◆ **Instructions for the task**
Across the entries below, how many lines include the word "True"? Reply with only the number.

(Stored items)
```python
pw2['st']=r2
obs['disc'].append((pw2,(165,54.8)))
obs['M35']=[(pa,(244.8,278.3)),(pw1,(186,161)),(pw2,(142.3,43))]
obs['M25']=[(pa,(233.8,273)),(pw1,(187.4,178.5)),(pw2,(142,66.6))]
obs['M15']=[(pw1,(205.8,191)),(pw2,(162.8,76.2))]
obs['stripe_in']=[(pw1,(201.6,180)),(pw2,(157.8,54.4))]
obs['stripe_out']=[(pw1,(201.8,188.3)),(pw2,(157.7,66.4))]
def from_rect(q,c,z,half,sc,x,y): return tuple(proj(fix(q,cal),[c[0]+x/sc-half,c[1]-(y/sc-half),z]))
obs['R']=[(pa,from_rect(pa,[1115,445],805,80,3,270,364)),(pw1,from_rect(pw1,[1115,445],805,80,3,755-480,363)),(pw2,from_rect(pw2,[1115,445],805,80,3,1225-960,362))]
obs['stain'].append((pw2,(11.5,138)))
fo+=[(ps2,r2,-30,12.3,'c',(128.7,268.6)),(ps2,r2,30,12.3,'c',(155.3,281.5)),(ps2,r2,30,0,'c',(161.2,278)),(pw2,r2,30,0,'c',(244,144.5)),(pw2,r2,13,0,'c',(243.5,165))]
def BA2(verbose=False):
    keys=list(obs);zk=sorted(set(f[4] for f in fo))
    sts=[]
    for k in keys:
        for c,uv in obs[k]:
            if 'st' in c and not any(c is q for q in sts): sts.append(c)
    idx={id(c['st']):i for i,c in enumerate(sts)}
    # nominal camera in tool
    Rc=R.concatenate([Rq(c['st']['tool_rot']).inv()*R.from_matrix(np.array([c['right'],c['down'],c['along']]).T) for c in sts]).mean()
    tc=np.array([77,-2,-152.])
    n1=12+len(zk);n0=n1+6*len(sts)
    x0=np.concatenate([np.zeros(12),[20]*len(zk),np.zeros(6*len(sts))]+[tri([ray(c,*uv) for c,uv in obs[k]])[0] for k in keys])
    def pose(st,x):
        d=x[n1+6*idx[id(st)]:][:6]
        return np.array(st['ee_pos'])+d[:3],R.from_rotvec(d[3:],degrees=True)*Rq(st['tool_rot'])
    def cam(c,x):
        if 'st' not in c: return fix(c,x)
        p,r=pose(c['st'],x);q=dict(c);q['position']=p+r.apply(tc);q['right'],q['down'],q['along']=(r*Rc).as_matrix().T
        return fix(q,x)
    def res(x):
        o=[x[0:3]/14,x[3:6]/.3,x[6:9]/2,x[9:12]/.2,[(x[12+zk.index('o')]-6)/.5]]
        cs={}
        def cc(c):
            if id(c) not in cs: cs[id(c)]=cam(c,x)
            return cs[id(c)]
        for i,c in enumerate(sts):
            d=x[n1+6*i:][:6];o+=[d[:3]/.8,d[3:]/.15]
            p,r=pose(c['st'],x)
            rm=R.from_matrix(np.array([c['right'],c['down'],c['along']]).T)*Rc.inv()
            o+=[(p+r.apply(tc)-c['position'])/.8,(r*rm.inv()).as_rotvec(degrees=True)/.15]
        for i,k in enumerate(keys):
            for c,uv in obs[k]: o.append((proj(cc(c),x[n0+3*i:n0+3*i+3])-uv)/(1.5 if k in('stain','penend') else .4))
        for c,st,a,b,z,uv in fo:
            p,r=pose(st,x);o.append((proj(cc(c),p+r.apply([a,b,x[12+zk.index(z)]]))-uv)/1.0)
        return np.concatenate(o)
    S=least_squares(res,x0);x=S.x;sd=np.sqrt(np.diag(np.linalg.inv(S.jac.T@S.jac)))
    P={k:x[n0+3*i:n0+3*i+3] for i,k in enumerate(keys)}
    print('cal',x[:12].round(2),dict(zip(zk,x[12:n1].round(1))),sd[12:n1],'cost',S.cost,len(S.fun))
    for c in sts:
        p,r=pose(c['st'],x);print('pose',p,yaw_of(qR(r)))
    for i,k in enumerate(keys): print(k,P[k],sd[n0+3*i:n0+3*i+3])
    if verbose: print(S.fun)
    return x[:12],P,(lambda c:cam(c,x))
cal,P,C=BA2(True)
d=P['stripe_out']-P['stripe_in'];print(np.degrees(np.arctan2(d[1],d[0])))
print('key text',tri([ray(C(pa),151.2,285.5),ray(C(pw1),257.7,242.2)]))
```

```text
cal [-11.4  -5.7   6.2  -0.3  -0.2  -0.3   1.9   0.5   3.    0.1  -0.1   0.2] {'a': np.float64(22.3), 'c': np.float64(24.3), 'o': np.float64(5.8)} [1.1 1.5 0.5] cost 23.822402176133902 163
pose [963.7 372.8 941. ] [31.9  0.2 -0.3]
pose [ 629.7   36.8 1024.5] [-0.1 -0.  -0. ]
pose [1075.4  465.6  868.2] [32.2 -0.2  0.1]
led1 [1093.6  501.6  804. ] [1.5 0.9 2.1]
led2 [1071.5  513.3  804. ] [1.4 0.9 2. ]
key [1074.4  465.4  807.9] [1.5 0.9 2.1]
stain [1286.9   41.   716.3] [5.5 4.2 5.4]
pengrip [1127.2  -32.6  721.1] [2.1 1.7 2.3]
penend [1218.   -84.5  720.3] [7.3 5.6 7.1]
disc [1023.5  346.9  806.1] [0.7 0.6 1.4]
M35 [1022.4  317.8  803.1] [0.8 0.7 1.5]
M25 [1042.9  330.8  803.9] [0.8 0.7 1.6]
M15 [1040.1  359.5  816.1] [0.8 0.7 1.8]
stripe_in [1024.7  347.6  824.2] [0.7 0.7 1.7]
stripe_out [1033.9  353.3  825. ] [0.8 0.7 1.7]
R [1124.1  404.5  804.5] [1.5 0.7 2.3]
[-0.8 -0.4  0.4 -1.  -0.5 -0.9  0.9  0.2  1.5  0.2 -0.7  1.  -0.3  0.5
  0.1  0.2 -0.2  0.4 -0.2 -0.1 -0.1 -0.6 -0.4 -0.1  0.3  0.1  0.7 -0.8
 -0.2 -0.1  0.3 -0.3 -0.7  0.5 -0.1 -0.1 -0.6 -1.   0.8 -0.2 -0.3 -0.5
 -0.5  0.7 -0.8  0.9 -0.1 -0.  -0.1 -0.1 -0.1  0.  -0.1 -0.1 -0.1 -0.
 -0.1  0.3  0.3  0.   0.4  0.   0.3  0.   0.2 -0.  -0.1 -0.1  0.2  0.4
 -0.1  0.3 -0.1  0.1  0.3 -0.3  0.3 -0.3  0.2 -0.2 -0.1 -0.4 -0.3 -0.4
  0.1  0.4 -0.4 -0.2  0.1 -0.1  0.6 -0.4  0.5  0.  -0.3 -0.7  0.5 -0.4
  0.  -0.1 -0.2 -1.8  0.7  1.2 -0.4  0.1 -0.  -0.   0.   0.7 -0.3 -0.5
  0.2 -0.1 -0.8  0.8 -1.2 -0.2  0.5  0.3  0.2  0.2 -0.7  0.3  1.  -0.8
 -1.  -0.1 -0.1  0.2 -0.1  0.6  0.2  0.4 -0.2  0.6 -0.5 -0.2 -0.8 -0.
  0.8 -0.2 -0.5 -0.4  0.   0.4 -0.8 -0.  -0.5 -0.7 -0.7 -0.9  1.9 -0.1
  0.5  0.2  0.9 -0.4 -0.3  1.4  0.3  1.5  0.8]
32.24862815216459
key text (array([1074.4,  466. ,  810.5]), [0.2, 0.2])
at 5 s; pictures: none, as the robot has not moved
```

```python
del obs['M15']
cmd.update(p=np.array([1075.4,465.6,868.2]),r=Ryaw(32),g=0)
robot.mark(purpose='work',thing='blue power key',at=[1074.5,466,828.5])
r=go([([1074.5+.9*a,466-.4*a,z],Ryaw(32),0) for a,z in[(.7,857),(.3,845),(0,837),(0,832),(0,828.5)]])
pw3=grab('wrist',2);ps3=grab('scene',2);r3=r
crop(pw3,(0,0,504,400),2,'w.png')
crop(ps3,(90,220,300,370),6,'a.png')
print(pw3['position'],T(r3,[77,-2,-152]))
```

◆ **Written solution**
3